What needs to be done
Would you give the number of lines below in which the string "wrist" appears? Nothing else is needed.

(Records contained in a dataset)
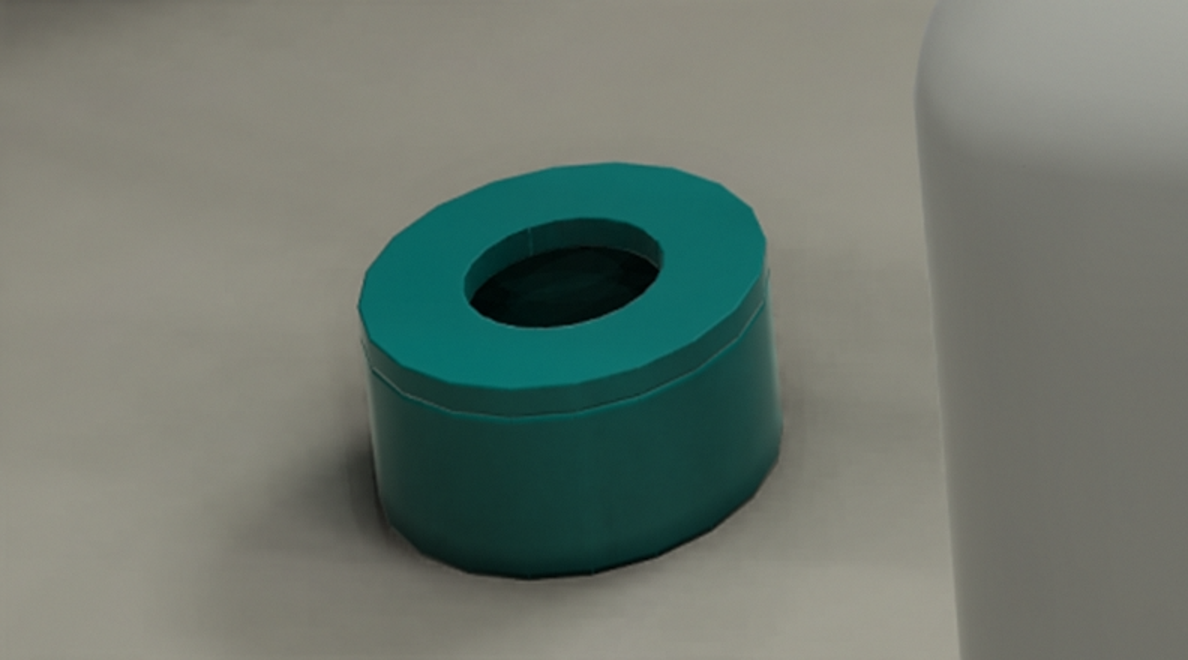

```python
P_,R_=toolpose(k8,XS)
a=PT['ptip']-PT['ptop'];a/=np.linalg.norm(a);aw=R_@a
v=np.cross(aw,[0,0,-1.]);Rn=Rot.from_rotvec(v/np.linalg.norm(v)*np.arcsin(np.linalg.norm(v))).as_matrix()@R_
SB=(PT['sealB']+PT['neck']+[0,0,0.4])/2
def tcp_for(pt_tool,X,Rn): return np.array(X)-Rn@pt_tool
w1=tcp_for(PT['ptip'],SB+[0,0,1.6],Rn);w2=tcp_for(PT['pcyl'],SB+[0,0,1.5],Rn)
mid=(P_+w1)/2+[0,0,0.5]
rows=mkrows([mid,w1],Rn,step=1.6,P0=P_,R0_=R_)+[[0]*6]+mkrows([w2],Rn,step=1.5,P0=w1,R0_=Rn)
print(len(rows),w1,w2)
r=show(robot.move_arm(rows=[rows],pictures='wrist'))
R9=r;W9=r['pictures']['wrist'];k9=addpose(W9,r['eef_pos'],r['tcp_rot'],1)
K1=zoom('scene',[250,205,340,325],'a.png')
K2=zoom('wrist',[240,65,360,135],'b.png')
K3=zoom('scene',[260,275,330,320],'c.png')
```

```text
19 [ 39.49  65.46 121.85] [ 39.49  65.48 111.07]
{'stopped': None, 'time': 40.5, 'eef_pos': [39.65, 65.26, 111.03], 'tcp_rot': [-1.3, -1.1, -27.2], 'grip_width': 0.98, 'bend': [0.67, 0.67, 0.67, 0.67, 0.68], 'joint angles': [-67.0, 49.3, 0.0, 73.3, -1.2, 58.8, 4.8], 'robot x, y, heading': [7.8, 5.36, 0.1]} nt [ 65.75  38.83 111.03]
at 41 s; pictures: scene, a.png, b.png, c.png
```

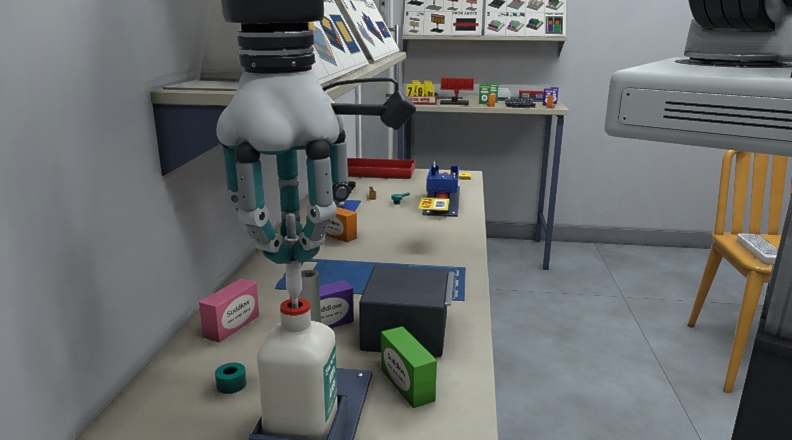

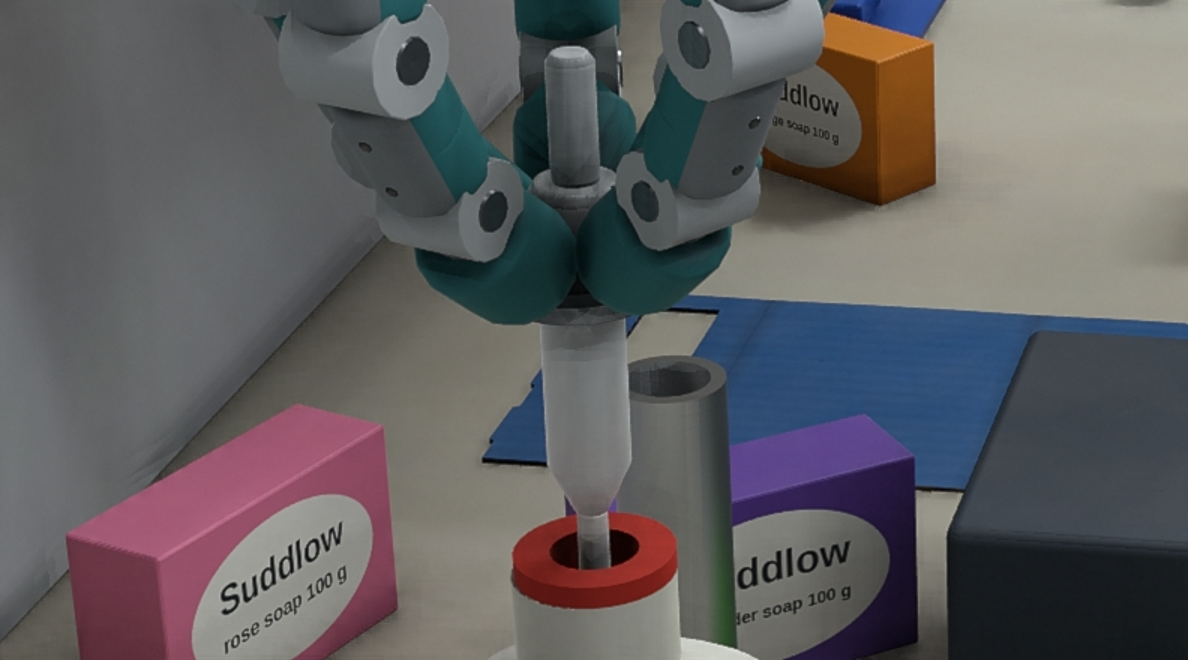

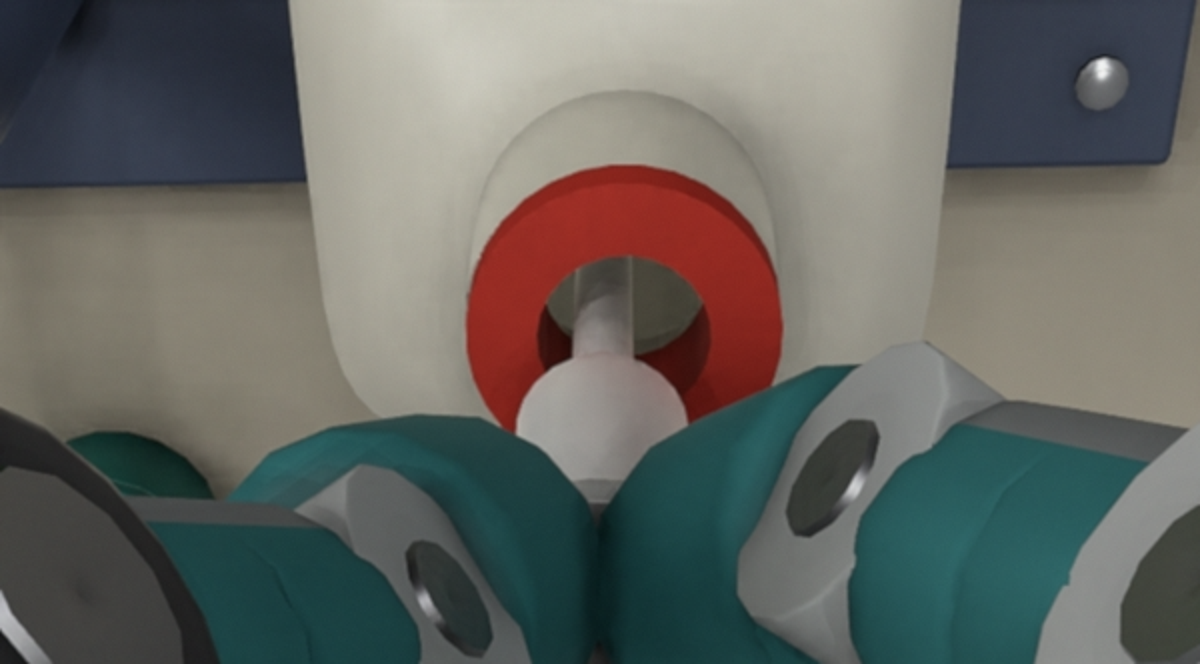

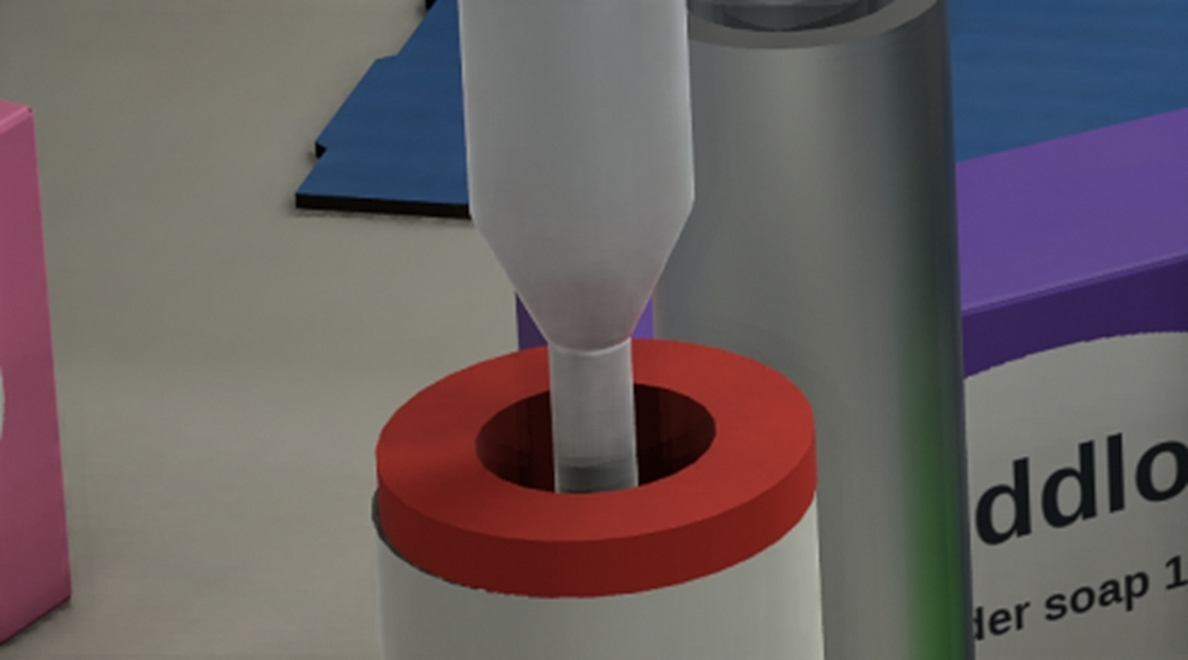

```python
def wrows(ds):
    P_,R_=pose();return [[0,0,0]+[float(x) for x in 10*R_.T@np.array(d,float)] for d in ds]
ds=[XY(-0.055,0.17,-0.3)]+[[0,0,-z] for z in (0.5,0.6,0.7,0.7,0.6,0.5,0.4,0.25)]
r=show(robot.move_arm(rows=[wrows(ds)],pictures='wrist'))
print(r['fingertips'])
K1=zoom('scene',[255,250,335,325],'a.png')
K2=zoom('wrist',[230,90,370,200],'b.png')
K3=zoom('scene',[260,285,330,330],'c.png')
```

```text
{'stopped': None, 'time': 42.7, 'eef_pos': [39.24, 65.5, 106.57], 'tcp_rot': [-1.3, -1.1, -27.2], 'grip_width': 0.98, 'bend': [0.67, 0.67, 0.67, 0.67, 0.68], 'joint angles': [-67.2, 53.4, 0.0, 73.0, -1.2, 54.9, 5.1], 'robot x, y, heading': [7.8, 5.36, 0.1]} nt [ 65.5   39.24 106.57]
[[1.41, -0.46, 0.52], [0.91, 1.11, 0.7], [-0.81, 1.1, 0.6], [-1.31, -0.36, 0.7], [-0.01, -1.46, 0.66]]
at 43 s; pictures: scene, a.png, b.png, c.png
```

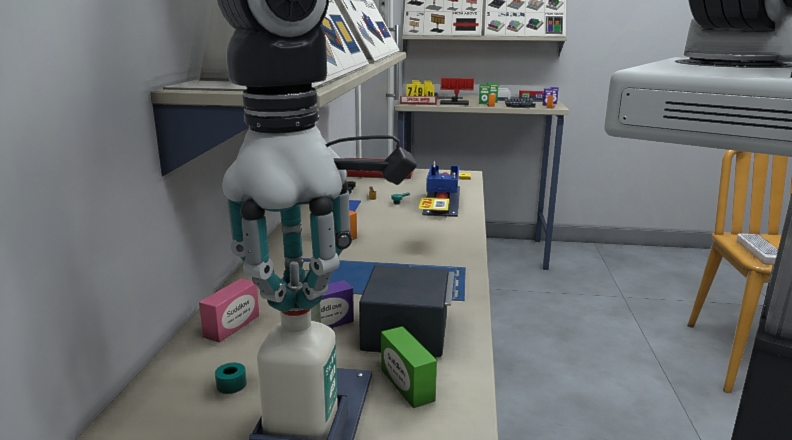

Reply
5